Association of Changing Hospital Readmission Rates With Mortality Rates After Hospital Discharge
- PMID: 28719692
- PMCID: PMC5817448
- DOI: 10.1001/jama.2017.8444
Association of Changing Hospital Readmission Rates With Mortality Rates After Hospital Discharge
Abstract
Importance: The Affordable Care Act has led to US national reductions in hospital 30-day readmission rates for heart failure (HF), acute myocardial infarction (AMI), and pneumonia.
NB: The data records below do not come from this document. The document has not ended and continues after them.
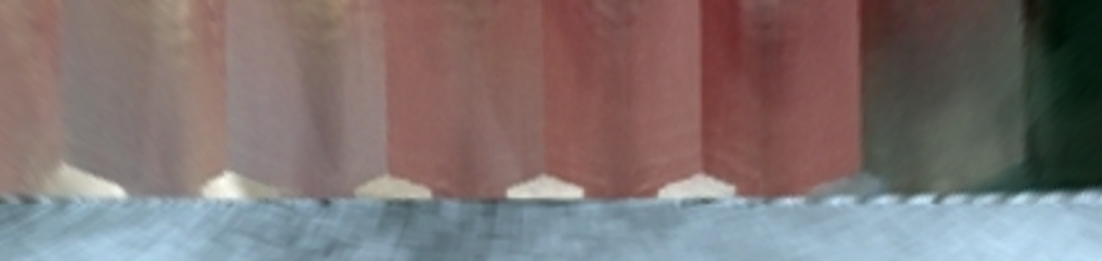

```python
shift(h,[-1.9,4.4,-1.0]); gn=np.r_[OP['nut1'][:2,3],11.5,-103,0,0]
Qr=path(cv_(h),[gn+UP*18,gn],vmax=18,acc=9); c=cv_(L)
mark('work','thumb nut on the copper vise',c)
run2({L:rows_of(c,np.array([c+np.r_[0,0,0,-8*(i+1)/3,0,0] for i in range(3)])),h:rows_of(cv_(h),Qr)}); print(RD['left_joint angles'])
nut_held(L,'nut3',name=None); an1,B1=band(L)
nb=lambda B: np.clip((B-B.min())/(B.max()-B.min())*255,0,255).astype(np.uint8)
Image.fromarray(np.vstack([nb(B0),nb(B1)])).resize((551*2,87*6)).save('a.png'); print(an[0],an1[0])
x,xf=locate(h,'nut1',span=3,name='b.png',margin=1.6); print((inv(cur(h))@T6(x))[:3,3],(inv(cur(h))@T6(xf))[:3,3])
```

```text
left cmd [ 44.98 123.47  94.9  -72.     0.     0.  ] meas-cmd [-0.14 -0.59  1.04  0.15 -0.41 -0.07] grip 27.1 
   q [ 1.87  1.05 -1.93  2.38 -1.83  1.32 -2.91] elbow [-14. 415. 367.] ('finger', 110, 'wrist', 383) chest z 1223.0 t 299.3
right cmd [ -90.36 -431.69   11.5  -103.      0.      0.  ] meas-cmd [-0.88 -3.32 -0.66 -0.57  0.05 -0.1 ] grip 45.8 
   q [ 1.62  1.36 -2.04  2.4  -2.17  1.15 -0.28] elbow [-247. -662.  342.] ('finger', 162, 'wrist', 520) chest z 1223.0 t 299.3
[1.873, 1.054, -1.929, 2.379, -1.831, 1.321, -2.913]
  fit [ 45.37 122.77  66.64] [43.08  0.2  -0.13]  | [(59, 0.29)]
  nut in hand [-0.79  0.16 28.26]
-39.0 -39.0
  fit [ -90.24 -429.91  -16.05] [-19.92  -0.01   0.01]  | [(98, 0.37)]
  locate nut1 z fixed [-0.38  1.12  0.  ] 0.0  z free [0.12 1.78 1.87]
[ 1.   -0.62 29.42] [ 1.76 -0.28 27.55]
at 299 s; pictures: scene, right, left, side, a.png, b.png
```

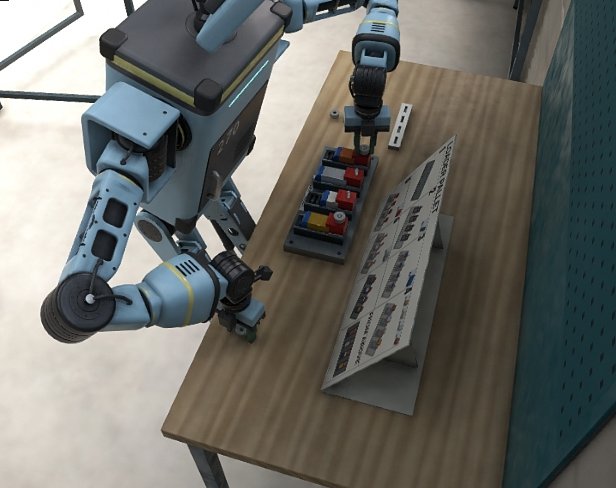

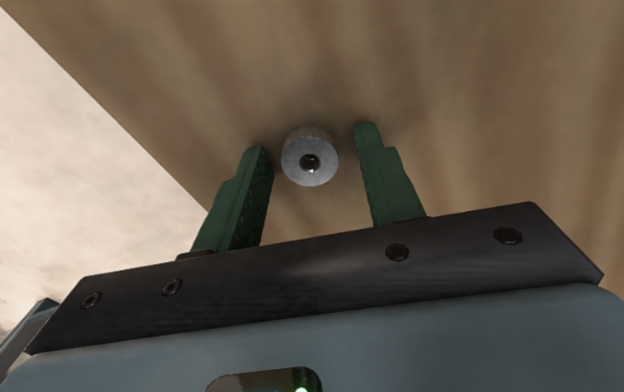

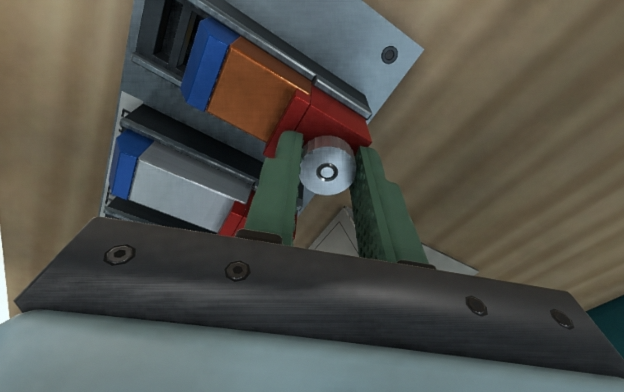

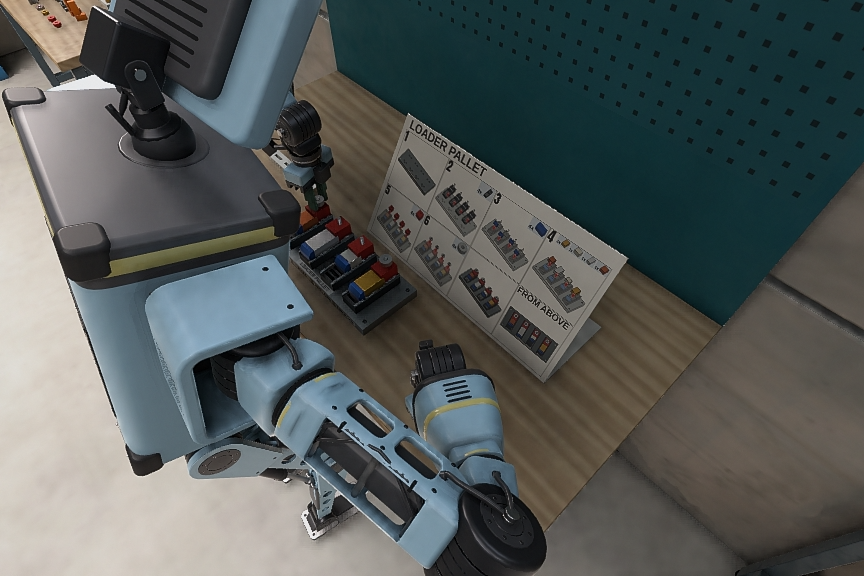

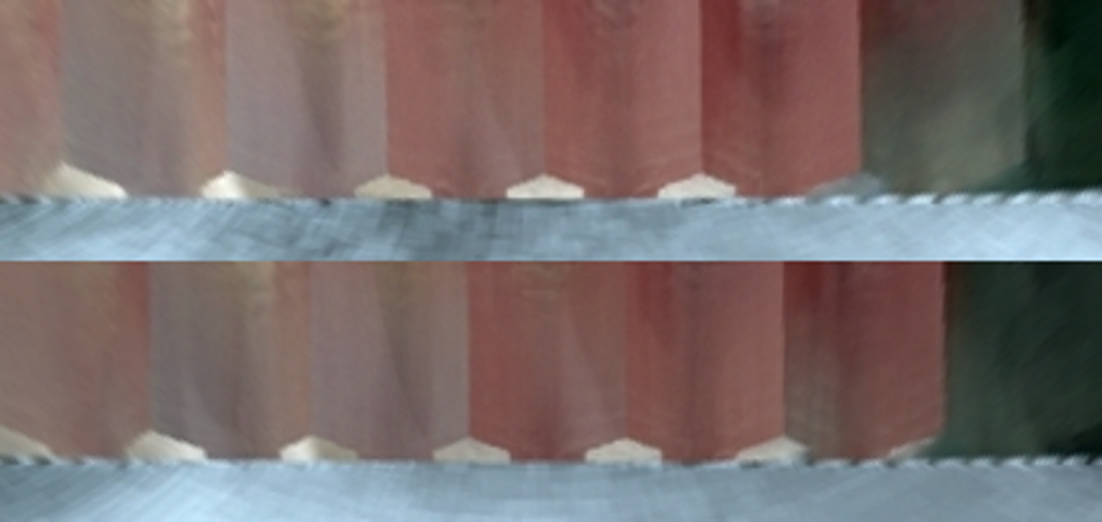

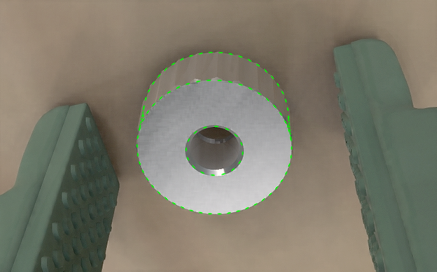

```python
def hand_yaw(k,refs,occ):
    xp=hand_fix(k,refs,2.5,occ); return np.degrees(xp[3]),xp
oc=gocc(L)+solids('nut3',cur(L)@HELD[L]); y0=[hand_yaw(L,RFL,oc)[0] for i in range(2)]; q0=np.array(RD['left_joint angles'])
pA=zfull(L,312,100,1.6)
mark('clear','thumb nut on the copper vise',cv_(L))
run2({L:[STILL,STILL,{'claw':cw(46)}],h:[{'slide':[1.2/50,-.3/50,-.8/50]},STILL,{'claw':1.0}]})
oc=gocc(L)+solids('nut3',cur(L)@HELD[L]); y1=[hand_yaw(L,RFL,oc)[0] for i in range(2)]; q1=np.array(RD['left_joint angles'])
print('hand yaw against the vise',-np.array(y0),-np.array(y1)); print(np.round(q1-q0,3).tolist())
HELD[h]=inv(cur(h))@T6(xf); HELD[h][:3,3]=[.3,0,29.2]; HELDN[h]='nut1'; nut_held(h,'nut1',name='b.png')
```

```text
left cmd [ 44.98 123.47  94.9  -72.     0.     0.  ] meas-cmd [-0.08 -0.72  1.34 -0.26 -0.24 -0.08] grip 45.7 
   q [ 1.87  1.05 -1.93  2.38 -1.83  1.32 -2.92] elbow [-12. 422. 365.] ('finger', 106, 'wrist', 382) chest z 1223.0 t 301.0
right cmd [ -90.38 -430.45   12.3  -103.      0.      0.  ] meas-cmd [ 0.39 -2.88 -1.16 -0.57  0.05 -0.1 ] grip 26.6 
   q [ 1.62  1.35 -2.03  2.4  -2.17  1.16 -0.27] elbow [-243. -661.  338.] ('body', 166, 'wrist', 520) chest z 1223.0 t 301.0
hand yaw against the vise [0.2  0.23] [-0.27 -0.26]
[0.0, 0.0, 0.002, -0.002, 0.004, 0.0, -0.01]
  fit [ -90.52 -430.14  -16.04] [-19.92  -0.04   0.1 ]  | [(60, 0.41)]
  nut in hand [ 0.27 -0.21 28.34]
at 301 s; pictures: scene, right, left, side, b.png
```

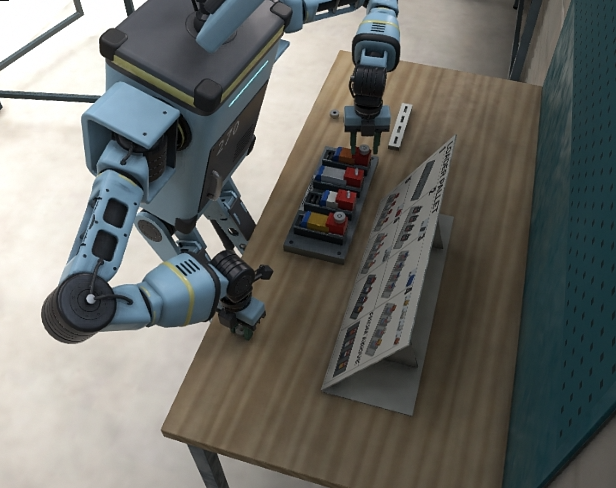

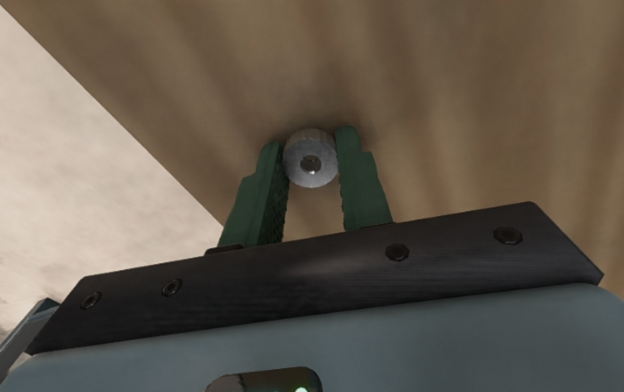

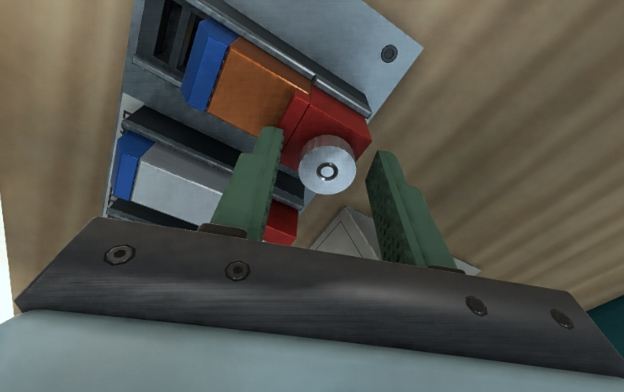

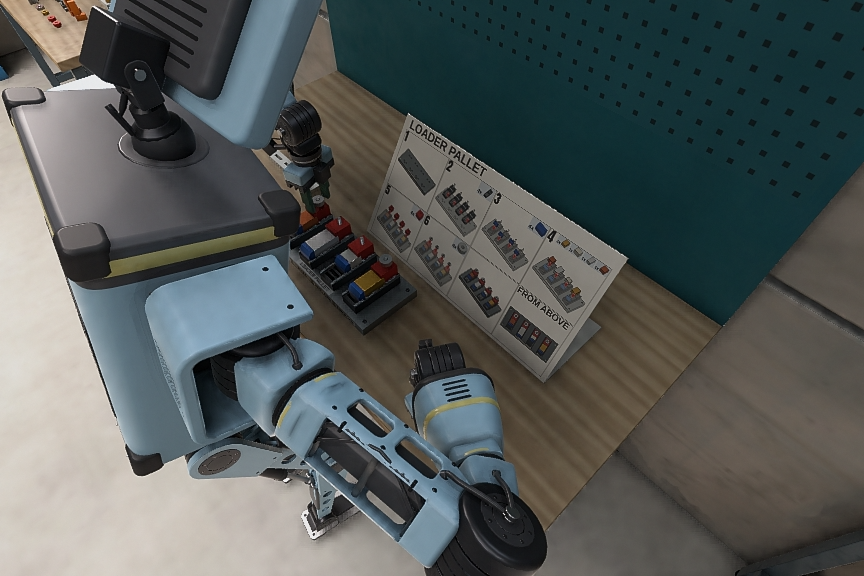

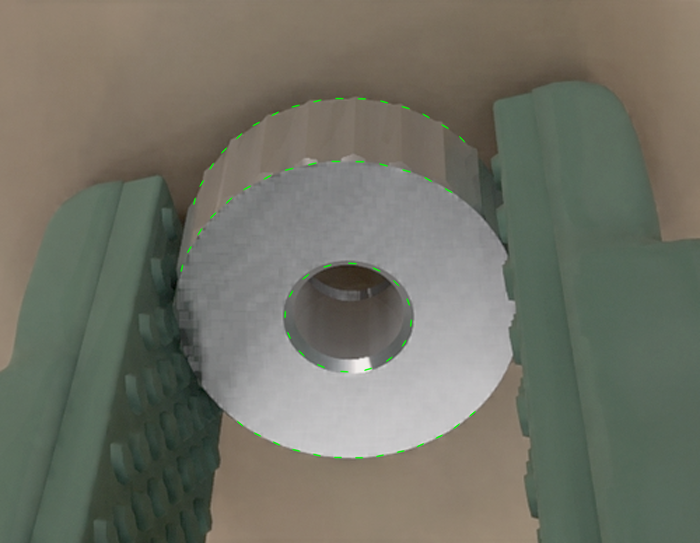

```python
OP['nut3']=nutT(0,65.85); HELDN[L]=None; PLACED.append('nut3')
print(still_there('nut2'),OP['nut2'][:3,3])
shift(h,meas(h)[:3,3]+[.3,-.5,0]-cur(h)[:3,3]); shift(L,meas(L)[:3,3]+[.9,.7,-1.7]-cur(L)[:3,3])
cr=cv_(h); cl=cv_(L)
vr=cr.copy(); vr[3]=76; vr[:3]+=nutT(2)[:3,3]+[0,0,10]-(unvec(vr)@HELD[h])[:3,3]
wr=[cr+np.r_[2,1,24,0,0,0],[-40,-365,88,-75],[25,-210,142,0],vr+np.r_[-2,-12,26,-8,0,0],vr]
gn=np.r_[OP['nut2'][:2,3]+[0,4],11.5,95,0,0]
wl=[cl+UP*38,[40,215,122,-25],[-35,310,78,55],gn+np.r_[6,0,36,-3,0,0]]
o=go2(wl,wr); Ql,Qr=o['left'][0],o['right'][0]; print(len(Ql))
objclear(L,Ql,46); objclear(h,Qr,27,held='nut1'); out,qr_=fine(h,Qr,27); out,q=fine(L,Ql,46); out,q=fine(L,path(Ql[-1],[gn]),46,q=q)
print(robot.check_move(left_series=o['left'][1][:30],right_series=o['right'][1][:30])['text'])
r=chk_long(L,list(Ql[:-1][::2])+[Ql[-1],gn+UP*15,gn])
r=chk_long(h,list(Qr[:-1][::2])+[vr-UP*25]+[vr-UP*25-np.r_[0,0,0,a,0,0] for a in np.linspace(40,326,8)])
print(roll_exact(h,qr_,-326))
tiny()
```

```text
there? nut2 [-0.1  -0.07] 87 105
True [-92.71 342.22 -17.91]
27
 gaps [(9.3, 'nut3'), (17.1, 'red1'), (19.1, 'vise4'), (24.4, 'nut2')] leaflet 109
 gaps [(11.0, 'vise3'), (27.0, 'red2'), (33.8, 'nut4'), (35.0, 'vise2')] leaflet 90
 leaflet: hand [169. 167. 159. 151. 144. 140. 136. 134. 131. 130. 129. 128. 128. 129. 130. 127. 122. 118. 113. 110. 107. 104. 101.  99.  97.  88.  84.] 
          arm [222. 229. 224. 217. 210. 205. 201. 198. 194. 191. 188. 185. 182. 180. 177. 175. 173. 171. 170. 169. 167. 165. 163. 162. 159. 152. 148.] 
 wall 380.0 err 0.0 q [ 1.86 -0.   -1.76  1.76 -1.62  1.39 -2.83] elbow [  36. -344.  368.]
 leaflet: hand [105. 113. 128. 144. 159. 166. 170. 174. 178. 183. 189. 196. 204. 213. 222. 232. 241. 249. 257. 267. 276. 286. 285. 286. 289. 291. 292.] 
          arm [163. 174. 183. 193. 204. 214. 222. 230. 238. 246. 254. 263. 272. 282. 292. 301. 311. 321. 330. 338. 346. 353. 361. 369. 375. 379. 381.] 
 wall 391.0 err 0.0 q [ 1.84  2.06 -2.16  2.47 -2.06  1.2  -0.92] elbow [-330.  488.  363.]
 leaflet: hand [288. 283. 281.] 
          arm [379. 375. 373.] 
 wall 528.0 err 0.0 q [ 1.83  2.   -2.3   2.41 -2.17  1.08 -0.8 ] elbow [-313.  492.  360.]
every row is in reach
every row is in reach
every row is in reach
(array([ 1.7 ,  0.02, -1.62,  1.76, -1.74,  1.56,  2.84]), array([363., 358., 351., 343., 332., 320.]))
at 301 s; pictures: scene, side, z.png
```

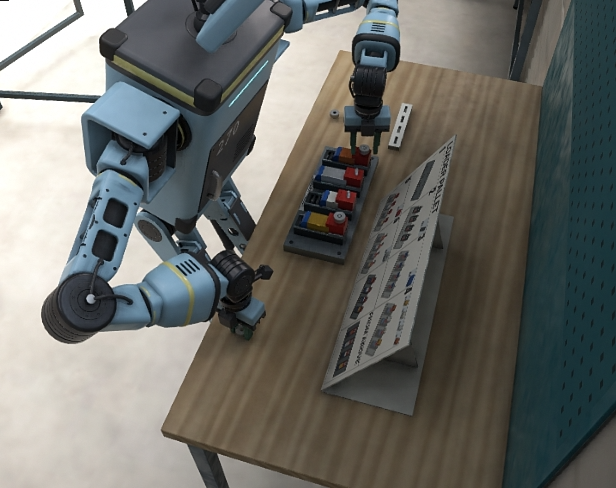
Whether readmission reductions have had the unintended consequence of increasing mortality after hospitalization is unknown.
Objective: To examine the correlation of paired trends in hospital 30-day readmission rates and hospital 30-day mortality rates after discharge.
Design, setting, and participants: Retrospective study of Medicare fee-for-service beneficiaries aged 65 years or older hospitalized with HF, AMI, or pneumonia from January 1, 2008, through December 31, 2014.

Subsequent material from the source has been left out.